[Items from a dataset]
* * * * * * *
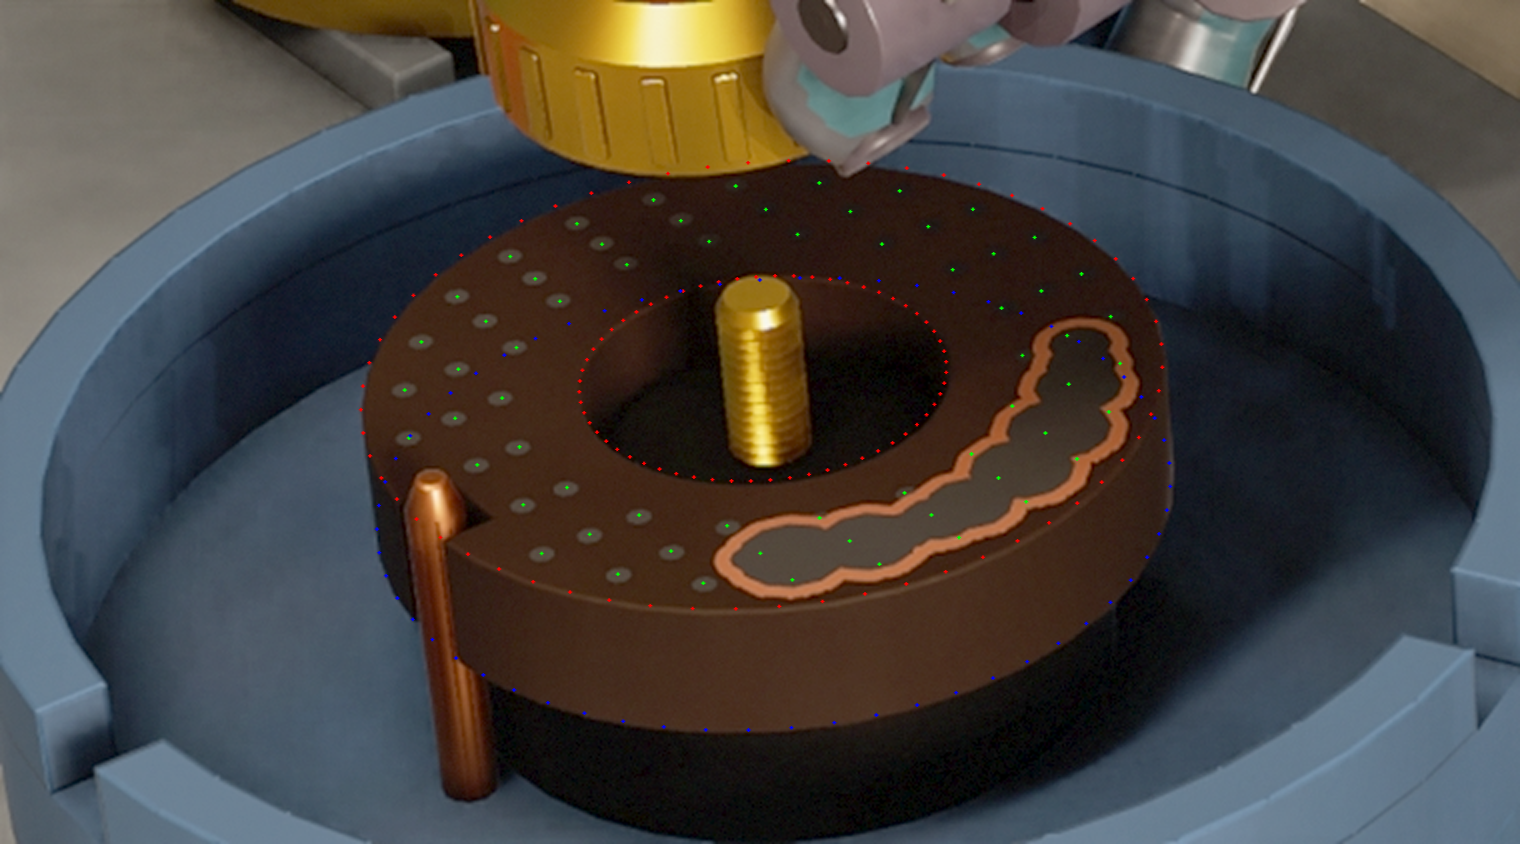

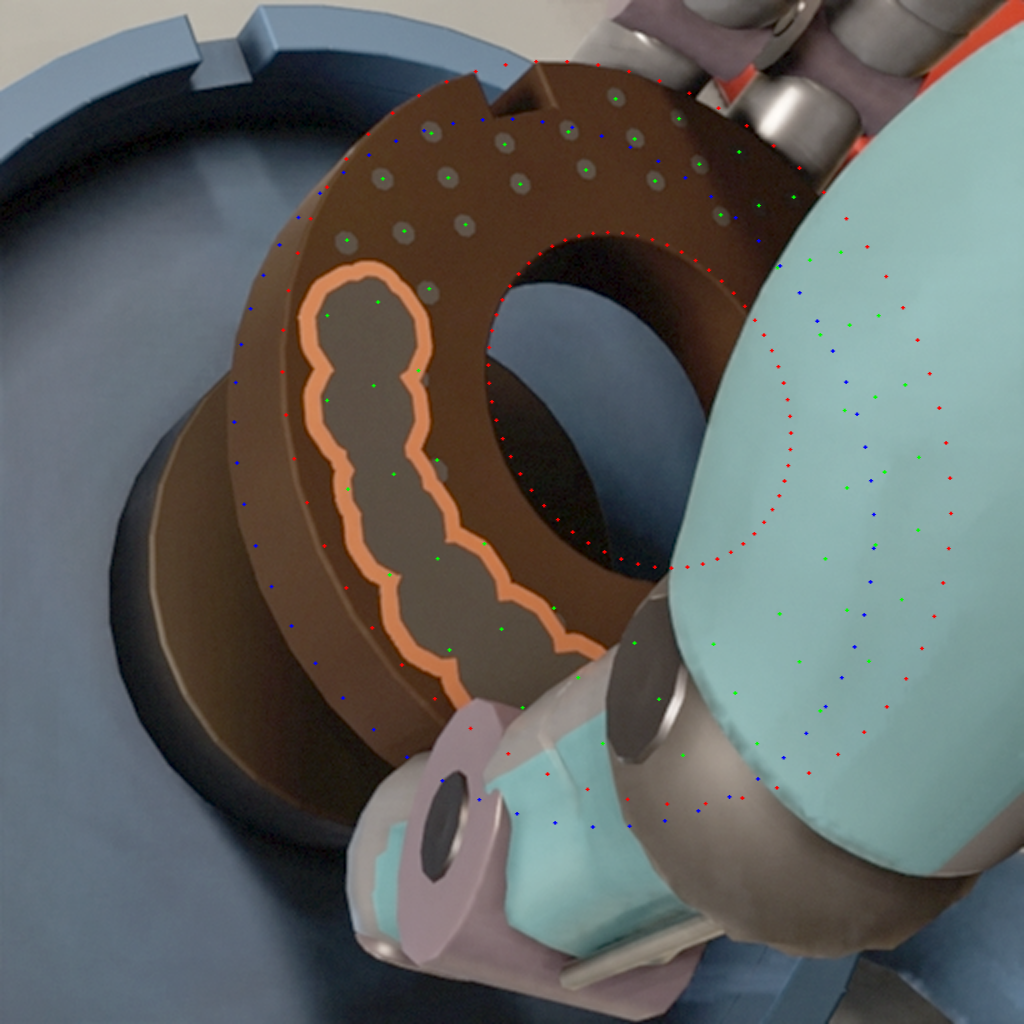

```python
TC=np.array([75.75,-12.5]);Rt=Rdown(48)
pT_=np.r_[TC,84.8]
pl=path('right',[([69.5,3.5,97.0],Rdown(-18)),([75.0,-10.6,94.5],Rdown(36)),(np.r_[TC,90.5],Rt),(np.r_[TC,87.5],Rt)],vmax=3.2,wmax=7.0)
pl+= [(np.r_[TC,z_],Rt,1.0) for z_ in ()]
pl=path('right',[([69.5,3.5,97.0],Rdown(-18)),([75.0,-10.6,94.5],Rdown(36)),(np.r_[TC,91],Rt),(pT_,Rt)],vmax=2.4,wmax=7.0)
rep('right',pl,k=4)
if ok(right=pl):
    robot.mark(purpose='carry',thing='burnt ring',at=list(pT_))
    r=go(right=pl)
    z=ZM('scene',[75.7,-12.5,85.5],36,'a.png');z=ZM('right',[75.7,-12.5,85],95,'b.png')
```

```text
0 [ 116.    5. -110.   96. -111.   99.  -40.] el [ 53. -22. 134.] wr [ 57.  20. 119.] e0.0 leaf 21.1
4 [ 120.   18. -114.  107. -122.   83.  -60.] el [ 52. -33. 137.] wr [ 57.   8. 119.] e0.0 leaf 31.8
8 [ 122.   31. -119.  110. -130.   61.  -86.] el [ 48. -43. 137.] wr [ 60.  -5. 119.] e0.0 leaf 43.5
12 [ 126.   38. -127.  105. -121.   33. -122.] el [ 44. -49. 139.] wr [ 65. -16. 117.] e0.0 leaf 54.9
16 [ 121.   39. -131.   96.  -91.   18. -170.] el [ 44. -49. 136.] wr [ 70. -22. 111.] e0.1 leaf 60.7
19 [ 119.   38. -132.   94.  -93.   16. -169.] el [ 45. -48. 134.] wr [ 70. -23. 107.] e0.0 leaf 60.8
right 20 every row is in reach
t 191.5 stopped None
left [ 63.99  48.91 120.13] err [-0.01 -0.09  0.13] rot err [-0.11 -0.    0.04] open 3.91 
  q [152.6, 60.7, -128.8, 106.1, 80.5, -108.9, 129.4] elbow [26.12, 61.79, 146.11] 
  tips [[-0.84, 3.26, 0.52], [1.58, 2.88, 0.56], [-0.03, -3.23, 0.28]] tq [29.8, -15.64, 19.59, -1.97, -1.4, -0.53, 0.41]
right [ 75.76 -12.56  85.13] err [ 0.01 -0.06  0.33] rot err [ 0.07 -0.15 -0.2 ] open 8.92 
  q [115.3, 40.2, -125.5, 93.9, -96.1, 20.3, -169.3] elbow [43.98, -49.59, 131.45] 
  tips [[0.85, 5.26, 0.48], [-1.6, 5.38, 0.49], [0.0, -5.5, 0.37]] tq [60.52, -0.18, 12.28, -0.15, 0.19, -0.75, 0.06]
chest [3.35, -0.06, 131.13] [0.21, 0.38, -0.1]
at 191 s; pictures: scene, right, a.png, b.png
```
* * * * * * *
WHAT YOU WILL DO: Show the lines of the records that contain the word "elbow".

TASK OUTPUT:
  q [152.6, 60.7, -128.8, 106.1, 80.5, -108.9, 129.4] elbow [26.12, 61.79, 146.11] 
  q [115.3, 40.2, -125.5, 93.9, -96.1, 20.3, -169.3] elbow [43.98, -49.59, 131.45] 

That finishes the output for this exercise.